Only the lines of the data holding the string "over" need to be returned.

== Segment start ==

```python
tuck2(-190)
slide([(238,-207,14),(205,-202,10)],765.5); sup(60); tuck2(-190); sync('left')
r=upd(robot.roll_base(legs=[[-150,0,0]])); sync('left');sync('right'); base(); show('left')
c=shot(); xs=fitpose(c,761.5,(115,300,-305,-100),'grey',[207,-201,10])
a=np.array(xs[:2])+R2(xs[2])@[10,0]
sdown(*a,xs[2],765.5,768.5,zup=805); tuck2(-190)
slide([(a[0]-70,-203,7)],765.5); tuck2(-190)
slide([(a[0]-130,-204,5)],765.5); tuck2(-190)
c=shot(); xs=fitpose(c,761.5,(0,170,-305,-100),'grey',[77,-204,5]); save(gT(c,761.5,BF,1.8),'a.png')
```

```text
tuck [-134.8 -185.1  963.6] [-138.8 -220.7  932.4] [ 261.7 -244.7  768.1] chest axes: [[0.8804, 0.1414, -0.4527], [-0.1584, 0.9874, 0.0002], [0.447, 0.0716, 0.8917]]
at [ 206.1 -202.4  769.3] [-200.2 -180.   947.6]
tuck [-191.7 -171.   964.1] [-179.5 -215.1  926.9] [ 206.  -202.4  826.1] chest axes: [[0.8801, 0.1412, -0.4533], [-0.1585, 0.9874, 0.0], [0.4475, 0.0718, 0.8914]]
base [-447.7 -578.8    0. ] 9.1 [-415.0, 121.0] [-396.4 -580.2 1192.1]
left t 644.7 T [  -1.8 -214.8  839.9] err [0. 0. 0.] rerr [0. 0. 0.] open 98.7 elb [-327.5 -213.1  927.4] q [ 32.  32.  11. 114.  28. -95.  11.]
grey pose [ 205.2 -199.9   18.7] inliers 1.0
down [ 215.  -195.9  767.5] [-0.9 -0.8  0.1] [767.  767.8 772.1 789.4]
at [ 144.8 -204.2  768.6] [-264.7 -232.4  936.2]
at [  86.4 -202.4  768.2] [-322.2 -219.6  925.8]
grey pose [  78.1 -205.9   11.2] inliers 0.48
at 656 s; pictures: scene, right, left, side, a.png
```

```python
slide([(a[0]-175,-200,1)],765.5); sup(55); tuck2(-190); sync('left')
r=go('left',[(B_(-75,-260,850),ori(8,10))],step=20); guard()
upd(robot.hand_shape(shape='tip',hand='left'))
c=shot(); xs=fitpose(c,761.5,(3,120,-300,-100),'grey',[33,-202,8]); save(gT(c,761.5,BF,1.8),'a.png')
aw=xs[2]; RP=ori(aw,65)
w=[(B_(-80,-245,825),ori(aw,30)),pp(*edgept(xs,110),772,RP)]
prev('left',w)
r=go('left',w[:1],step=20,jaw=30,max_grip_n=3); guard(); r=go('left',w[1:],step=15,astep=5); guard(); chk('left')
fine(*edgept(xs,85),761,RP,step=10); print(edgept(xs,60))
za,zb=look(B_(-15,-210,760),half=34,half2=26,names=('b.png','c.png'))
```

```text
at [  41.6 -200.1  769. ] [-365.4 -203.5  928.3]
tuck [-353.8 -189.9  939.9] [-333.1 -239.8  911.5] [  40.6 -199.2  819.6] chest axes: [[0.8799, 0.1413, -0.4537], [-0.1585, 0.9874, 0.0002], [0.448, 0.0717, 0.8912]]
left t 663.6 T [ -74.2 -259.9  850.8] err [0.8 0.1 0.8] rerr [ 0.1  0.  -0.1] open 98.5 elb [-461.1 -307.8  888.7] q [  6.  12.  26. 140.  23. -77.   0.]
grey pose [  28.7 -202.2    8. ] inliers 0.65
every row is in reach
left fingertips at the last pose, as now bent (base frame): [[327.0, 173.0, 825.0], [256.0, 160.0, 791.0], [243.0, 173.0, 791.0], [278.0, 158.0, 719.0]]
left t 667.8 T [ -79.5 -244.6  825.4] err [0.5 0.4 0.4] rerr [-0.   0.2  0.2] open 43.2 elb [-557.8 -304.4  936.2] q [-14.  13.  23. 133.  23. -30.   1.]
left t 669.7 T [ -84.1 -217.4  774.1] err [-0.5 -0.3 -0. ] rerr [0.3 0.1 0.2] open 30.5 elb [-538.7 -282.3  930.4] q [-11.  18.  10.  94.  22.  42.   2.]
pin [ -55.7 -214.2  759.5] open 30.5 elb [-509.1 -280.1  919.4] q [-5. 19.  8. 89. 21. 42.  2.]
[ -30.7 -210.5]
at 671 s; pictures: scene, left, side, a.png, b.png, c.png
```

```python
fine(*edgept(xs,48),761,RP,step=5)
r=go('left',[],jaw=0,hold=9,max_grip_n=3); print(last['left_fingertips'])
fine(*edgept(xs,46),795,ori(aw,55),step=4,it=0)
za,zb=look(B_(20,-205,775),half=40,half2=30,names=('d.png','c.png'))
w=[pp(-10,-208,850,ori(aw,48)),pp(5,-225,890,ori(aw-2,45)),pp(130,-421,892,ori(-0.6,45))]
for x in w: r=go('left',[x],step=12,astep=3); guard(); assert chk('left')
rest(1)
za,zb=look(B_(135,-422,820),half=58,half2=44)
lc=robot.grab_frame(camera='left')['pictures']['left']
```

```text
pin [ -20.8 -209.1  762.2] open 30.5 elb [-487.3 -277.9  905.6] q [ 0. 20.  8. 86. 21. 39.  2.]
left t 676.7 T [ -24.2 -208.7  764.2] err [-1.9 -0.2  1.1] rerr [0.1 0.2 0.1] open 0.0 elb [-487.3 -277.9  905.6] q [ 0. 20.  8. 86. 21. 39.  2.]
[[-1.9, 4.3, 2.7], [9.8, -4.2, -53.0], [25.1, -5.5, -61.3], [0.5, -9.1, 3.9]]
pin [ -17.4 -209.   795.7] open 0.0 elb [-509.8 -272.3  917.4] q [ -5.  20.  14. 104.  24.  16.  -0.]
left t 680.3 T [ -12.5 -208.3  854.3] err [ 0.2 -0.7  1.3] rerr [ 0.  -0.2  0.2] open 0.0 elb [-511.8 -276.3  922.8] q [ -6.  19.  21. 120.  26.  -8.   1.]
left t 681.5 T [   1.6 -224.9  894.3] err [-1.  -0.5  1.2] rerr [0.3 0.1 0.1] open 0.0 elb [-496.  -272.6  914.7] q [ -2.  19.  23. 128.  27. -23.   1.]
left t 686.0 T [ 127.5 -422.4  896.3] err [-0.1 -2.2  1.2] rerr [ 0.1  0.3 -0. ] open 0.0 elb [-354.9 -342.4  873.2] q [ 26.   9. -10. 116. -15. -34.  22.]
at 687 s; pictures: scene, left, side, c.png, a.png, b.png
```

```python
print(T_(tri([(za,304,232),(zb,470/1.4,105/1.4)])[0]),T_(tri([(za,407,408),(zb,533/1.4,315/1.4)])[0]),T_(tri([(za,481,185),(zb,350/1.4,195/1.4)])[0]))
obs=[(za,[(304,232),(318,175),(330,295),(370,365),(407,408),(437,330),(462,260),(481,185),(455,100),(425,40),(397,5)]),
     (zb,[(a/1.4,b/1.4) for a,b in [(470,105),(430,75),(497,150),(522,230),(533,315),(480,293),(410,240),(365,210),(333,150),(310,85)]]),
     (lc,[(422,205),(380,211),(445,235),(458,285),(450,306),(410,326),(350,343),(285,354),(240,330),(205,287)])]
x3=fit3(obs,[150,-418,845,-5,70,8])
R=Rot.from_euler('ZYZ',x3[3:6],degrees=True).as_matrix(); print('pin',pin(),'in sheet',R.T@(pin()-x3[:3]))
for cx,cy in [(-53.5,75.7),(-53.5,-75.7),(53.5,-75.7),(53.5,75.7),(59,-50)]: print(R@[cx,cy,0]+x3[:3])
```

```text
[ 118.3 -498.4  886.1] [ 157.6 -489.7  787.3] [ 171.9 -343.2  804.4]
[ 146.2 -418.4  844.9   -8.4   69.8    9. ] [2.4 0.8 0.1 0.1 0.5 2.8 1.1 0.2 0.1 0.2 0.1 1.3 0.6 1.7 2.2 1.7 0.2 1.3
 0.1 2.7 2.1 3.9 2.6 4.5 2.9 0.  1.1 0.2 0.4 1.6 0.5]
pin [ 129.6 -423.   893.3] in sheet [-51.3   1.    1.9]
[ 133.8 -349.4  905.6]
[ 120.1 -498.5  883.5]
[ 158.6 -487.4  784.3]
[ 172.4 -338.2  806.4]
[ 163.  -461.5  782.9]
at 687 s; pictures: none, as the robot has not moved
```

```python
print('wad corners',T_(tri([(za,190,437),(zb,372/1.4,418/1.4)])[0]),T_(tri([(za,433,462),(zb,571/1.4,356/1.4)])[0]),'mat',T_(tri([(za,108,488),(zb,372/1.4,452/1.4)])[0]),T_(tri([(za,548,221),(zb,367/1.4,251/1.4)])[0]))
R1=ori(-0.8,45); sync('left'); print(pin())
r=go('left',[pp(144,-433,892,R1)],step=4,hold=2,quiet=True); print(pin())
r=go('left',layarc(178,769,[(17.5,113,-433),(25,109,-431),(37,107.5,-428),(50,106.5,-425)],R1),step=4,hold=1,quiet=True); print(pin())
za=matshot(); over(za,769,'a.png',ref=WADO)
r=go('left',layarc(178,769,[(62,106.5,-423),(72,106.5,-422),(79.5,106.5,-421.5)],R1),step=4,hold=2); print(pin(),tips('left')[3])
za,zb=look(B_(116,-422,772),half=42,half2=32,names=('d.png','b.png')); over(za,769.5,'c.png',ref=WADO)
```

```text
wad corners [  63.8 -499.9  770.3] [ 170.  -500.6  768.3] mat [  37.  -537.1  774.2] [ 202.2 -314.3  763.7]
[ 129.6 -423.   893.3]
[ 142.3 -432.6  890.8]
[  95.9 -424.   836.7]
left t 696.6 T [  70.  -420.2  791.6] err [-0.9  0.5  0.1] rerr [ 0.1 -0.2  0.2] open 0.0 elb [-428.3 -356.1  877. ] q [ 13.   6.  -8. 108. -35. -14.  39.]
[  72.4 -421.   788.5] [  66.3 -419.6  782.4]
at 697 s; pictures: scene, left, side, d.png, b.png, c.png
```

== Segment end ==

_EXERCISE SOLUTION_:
za=matshot(); over(za,769,'a.png',ref=WADO)
za,zb=look(B_(116,-422,772),half=42,half2=32,names=('d.png','b.png')); over(za,769.5,'c.png',ref=WADO)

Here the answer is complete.